Is the poem obscure? In one sense it is, in that it does need some research to identify the event. But close examination of the poem opens up clues to some of the solution. The pored grey surface as a destination and the mention of spider legs may trigger some memories in some of the older readers. The phrase "guys about to turn blue" and "breathe again" may offer some clues as well. Try using an internet search to identify them and the event is quite quickly revealed. It does require effort as I have crafted the phrases to not reveal the context immediately but to allow the searcher to discover the meaning. But it should not be hard for the intended audience to achieve this, especially as the poem is published on the internet on the "52/250 A Year of Flash" blog under the theme "Long Distance" - another clue to the meaning - and not as hard copy.

Is the obscurity deliberate? Most certainly. If it was not, the poem would be out of control.
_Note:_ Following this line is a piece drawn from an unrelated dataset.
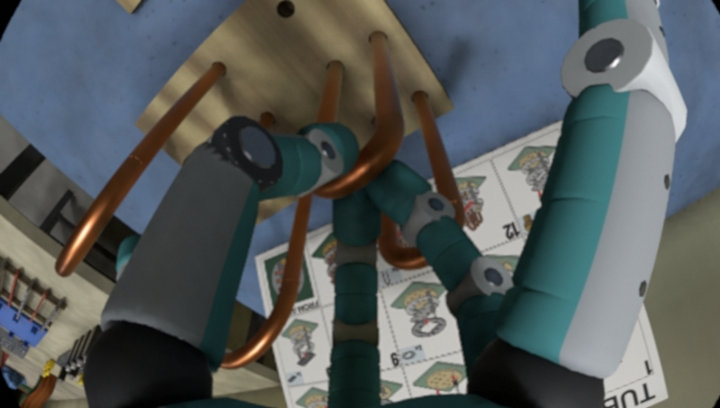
While out-of-controlness might not always be a bad thing, it does not reflect well on the craft of the writer. I would not say a poem should always be so restricted as to defy any flexibility in reading or interpretation, but I do believe the writer should engineer the space. Unintended opacity is, in my opinion, a defect in a poem and should be tackled. It reflects that the audience is either the wrong audience for the poem, the poem is the wrong poem for a given audience or the writer does not offer sufficient respect to the poem or the intended audience. Its no less wrong than a single slug in a restaurant salad.
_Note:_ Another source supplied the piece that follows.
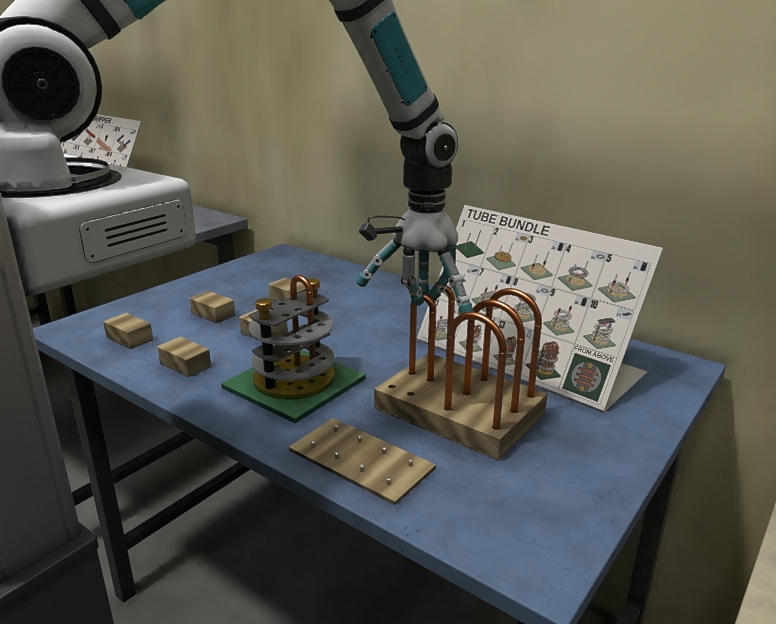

Is this "obscurity" justifiable? Perhaps not, but sometimes a poem should not immediately reveal itself. Sometimes a rather prosaic event becomes interesting simply because it does not reveal its context immediately. I hope the language hooks the reader with phrases such as "Looks so interesting, so dangerous" and "a risk of irreversible/Landing" and encourages the path of discovery. I hope making the poem less explicit than it might be allows the imagination to work more effectively and for the subject to be enhanced by the links to possible interpretations that enhance the readers understanding. In other words, the writing should encourage the reader to imaginatively focus down to the event, rather than restricting the imagination to just the event. Does this prevent the poem from having meaning (whatever that may be)? I think it can give a poem an expanded meaning. It simply places some of the creative process onto the audience as well as the poet, and I believe this can be beneficial. Of course the writer can reveal all the secrets at once, but that can be destructive.
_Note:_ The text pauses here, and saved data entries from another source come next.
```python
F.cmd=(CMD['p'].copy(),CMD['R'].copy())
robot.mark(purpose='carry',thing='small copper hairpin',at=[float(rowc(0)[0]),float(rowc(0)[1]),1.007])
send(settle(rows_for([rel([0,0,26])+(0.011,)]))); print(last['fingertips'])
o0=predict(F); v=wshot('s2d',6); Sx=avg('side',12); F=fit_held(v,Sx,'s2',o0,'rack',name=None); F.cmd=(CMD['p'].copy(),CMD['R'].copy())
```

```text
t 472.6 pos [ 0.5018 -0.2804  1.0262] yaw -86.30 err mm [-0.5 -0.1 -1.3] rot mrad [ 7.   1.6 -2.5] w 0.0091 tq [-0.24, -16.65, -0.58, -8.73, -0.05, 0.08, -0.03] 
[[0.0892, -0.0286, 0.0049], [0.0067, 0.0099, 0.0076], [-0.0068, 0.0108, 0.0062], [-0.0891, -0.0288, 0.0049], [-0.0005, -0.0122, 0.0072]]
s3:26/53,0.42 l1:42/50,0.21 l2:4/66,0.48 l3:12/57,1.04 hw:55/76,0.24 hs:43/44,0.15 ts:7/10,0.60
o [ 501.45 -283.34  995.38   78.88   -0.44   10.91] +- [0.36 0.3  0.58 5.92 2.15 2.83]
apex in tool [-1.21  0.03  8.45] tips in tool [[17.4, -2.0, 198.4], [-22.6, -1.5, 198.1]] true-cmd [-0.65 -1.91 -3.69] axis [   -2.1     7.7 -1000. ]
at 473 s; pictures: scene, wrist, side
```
In "52/250 A Year of Flash", further information is added to the poem in the epigraph. I now regret this. I believe it has compromised the readers path of discovery. If the poem is not worth thinking about it is better left alone, The poem could have been made considerably more obvious in its context by replacing the word "holes". I chose not to do this as a conscious decision simply because it would make the context very obvious, perhaps the equivalent of putting any interpretation into a straitjacket. If the poem has value, it is worth researching. I hope the reader of this poem not only finds value in the written words and structure, but also in discovering that a well-known event in history which has become taken for granted has an interest beyond the bare facts - the "science" - and has a beauty and a thrill that is art. I also hope the path to discovery is a rewarding adventure.